Tuesday, September 01, 2020

Blended baloney

After all of that fuss what did ‘Blended Learning’ do for the world? It had the promise to shake the training world out of its ‘classroom-obsessed’ straightjacket into a fully developed, new paradigm for training. This needed research, evidence-based models and an analytic approach to developing and designing blended learning.

So what happened?

Muddled by metaphor
First, it got muddled by metaphor. Blended learning failed when it got bogged down by banal metaphors. I've heard them all - blended cocktails, meals, even alloys. Within the ‘food metaphor’ mob we got courses, recipes, buffet learning, tapas learning, fast food versus gourmet. My own favourite is ‘kebab learning’ - a series of small bites, repeated in a spaced practice pattern for reinforcement into long-term learning memory, held together with a solid spine of consistent learning content and objectives. Only kidding of course, but that's the problem with metaphoric blended learning. Who's to say that your metaphor is any better than mine? I even had some fool at the Learning Technologies exhibition come up to me with a 'fruit blender' trying to explain the concept in terms of a fruit smoothie!

What happened to analysis?
Blended learning needs careful thought and analysis, the consideration of the very many methods of learning delivery, sensitivity to context and culture and a matching to resources and budget. It also needs to include scalability, updatability and several other variables. All this talk of meals and metaphors has been going on for several years. What it led were primitive, indigestible (sic) 'classroom and e-learning' mixes. It never got beyond vague 'velcro' models, where bits and bobs were stuck together (now that's a metaphor).

Blended learning became blended TEACHING
Second, blended learning books turned out the very opposite of Blended Learning theory, namely Blended TEACHING. Attempts at defining, describing and prescribing blended learning were crude, involving the usual suspects (classroom plus e-learning). It merely regurgitated existing 'teaching' methods, usually around some even vaguer concep like 'learning styles'. Note how vagaue concepts reinforce each other in training. When it did get theoretical it went wildly overboard, with the ridiculous ramblings of the Lego Brick brigade (Hodgins, Masie etc), espousing the virtues of reusable learning objects.
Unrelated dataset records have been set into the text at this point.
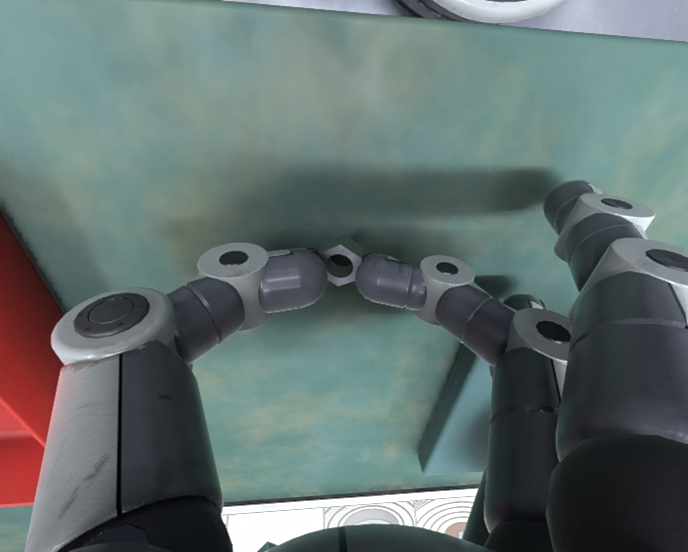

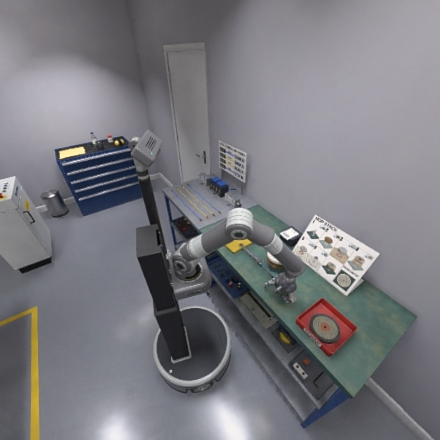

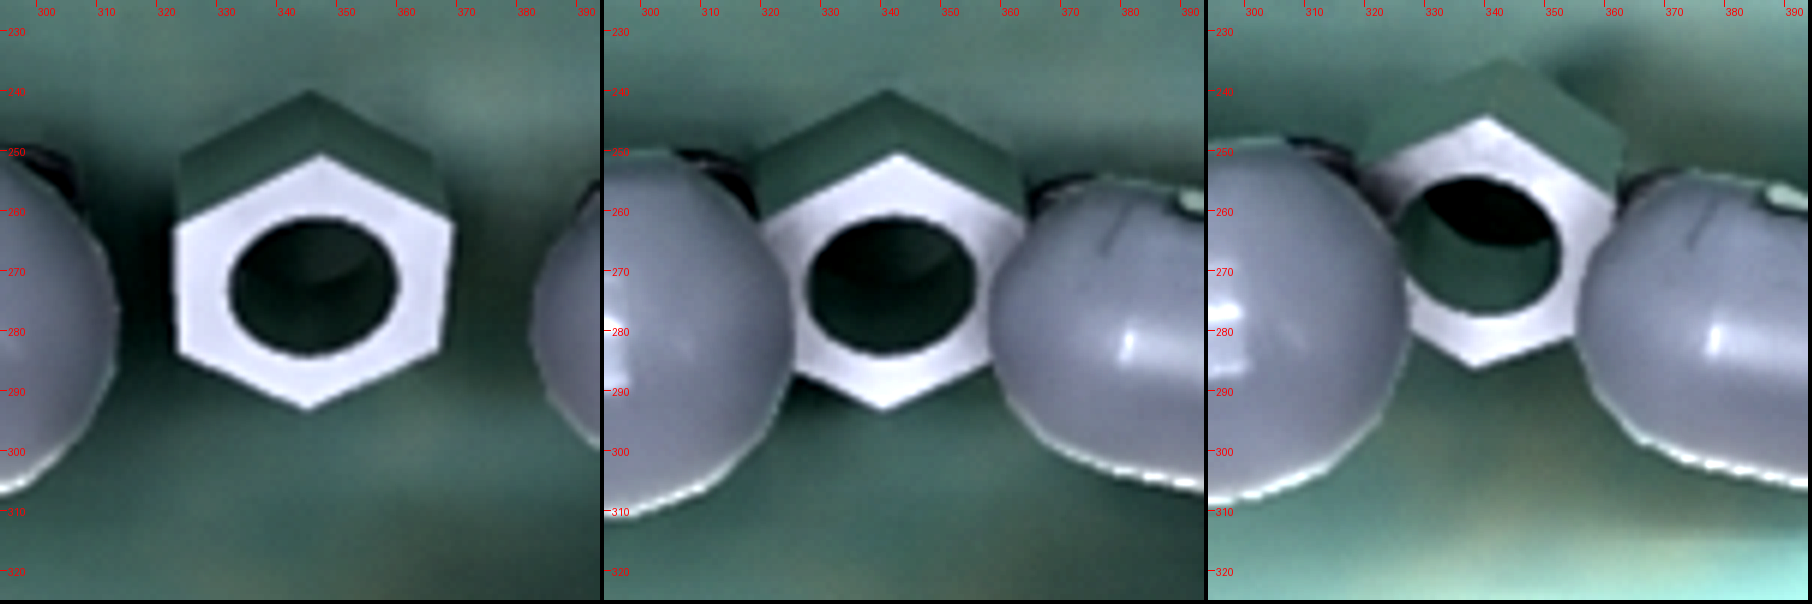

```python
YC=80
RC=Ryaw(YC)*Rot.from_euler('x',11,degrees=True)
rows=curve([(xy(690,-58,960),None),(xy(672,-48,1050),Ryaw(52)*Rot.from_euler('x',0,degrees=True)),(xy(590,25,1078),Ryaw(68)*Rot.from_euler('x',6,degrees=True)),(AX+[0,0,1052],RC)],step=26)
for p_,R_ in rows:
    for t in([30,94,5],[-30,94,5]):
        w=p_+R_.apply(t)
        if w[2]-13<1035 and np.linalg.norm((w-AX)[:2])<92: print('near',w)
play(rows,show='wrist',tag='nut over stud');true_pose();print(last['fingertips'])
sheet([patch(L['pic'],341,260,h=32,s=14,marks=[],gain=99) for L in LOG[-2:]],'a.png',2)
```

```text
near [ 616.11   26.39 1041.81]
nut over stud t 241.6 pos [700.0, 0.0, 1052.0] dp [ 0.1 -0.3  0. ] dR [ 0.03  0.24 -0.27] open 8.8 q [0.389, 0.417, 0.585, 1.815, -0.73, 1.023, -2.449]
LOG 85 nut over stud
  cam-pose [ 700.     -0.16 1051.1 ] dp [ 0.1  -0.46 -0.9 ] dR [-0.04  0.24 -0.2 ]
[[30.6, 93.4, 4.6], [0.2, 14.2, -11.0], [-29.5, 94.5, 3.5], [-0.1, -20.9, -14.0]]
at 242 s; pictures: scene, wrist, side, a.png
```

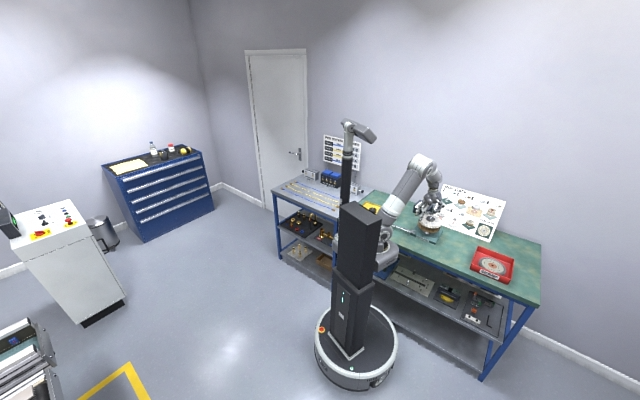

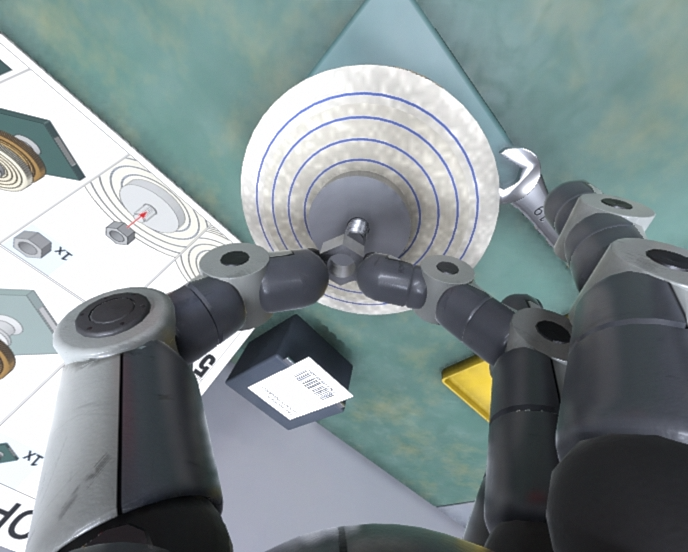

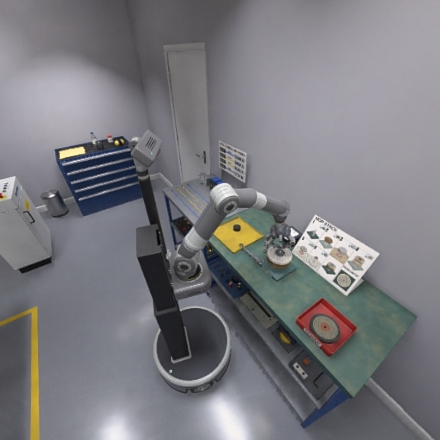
Let me put forward my own food metaphor – blended baloney. What do you get when you blend things in a mixer without due care and attention to needs, taste and palette? What we got was baloney (dull, tasteless sausage meat).


Anonymous said...

It's not often I get a grumpy old man, "told you so" moment, but this post reminded me of something in an interview I did for Epic in 2005:

Q Any views on the phrase and concept 'BLENDED LEARNING'?

The term provided a bolt hole for traditionalists wanting to defend face-to-face teaching against the encroachment of online learning.

Unknown said...

My problem with the "smoothie" metaphor is that a smoothie is, by definition, smooth. No chunks, no chewy bits, no variation, no effort from the consumer, jut total, bland, homogeneity.

Anonymous said...


So what are you saying - why do people use these terms - there must be a point to the coining of a phrase like 'blended learning' - surely there is a point - it is that point that is important - what is that point - can it be expressed more accurately?

jay said...

To my way of thinking, blending is only new to people who were foolish enough to think that delegating the entire training role to the computer was going to work. I could not imagine unblended learning. My first-grade teacher used a blend of story-telling, song, recitation, reading aloud, flash cards, puppetry, and corporal punishment.

Is it not nutty for a learning strategist to ask “Why blend?” The more appropriate question is, “Why not blend?” Imagine an episode of This Old House asking, “Why should we use power tools? Hand tools can get the job done.” For both carpenters and learning professionals, the default behaviour is using the right tools for the job.

Here's my introduction to the Handbook for Blended Learning.

Donald Clark said...

My point is that coining a phrase isn't enough - it must be backed up with some theory and best practice. Seb and others, like Schank, have given one explanation as to why the phrase was coined. I happen to think they're right. It was the need to defend the line - and in many cases do nothing at all, rather than face the prospect of changing methods of delivery.

riiya819 said...

no effort from the consumer, jut total, bland, homogeneity.